What’s to happen to Lintilla? How deep is this conspiracy to prevent the discovery of the question? Will there legitimately be a solution to the riddle of life, the universe, and everything? Unfortunately, we’ll never find out.
The Secondary Phase was unexpectedly demolished to make way for a repurposed Doctor Who script. The Tertiary Phase begins with Arthur and Ford back on prehistoric Earth as if the entire adventure on Brontitall with the bird people never happened. Also, Trillian never got forced into marriage, dismissing it offhand as another one of Zaphod’s stories. If I remember correctly, the entirety of the “Secondary Phase” gets written off as something only Zaphod experienced while stuck in the pocket universe from the moment he entered Zarniwoop’s office.
I suppose it was worth it to get Trillian back… though, if I’m being honest, I have a very hard time following Life, The Universe, and Everything. It’s a book filled with remnants of Zaphod’s story, coupled with robotic cricket players, an immortal who was also that bowl of petunias from the first book, and a planet where you can’t see the sky from the surface. I’ve read the book several times, listened to the audio book and the Tertiary Phase, and I really can’t make heads or tails of it.

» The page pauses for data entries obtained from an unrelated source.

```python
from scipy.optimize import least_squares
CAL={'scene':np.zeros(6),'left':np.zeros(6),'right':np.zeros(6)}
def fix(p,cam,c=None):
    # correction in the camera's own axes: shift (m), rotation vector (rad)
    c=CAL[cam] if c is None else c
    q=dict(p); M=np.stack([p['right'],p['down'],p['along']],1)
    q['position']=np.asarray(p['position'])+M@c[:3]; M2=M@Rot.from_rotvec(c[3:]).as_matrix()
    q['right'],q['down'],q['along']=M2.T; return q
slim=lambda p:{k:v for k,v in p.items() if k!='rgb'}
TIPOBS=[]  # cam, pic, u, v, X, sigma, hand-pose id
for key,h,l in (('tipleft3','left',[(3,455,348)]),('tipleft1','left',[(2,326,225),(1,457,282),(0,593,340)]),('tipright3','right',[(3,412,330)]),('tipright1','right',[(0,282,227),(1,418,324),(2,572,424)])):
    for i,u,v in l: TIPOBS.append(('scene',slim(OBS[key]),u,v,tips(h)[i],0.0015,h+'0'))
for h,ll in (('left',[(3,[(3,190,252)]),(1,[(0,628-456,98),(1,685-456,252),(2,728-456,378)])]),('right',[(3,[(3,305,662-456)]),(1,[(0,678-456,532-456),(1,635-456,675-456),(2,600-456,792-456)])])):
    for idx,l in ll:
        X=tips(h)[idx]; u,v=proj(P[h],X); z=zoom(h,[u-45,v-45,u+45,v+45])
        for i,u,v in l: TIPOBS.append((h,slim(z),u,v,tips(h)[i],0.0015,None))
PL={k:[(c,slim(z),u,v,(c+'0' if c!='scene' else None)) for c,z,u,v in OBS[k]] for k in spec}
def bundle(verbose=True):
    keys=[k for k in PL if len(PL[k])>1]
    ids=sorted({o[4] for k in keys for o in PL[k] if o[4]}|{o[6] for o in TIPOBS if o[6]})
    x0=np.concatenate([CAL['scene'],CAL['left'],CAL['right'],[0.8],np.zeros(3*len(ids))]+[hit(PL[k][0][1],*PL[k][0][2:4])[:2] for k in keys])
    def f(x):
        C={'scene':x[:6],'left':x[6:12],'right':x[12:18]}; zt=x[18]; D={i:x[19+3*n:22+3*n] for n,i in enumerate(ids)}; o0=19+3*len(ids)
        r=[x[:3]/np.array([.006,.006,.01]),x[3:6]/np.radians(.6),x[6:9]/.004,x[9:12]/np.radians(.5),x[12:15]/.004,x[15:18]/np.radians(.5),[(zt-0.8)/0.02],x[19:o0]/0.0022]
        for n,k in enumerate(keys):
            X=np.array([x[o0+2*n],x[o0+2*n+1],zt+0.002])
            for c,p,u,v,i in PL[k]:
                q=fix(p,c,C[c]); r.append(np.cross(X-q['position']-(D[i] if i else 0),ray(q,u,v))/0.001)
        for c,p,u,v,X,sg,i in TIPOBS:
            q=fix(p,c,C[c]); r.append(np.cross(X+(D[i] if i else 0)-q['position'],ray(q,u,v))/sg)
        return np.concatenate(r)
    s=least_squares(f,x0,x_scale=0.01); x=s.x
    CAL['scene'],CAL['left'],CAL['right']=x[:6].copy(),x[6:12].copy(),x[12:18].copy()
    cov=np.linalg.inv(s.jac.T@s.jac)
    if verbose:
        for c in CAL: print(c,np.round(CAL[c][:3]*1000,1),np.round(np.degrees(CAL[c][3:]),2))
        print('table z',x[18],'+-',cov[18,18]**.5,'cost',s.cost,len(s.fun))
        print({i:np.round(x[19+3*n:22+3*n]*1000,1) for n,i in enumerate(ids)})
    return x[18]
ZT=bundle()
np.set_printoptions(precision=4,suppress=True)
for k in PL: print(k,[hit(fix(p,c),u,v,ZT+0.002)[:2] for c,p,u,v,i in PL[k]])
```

Not to mention that Trillian disappears again in time for So Long and Thanks For The Fish, and her character gets completely assassinated in Mostly Harmless. (Do you get the feeling that Douglas Adams really, really hates poor Tricia Marie McMillan?)
So yes, I’ll be dreaming tonight of the alternate universe where Arthur uncovers the psychiatrist conspiracy to eliminate the most powerful computer and wondering what ever happened to Lintilla. I’ll even imagine a televised sequel in my mind, with Rula Lenska and Jonathan Pryce showing up in front of the camera as their respective characters, like Simon Jones and Mark Wing-Davey did.
Say… if they really wanted to make a splash with a 40th anniversary radio show, why not a follow-up to this dangling plot line, hmm?